Photographic Construction, Living Room, Court Road, Barry
Photomontage construction, ‘Living in Barry’ is based within a pillar form, using Perspex cylinders filled with distilled water arranged in a circle, forming a cut through section of the pillar lit from inside. Each cylinder has a photograph attached behind it with the materiality of the photograph hidden from view. Each image is itself distorted to counteract the distortion caused by the magnification from the refractive properties of the water filled container; so as it appears ‘normal’ and undistorted to the viewer. This magnification ensures that only a fraction of the full image behind each glass is seen from any angle, therefore one’s viewing position determines which part of each image one sees. The arrangement of these photographs, each overlapping significantly in image content with its neighbour, are such to form a 360-degree panoramic view of a domestic living space when viewed as a whole. However as one can see only part of each individual image from a given viewing position, (the continuation of the ‘scene’ occurring in the neighbouring cylinders), this allows a lone figure to apparently appear and disappear from the viewer’s perception of a continuous landscape, as they move around the work. Shifts in the viewing position around such work allow the scene to ‘animate’, being populated differently and capturing a different time, within each individual cylinder . The view of several neighbouring cylinders combines to form the perception of a continuous visual scene, although the time captured across this scene is different in each vessel. In this respect the photographic image takes on a three dimensional and temporal aspect.

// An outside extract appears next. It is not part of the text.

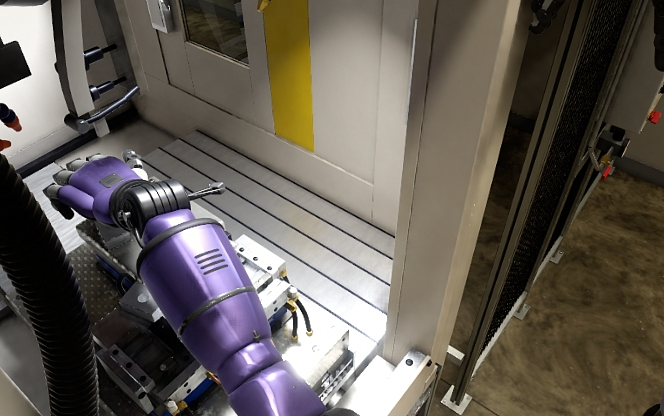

This work plays with our perception of a representation of domestic reality as familiar and banal. However, the distortions of this display of the ‘ordinary’ reveal a complexity and temporality inherent in the act of moving around and viewing the piece. Moments of time and space are cropped, contained and separated, yet simultaneously a part of a fuller, more complete picture. This acts as a metaphor for the moments, spaces and actions that form a complete human identity. The interior displayed is ‘lit-up’, attracting our attention like a curtain-less window into a stranger’s space and life as we walk along a dark street, tempting us to snoop. The piece realizes a displacement of viewing position, originally shot from inside of the room looking outwards to the containing walls. The viewing position becomes one of looking into a space as if outside, a position of excluded voyeur, outside of the space, looking in.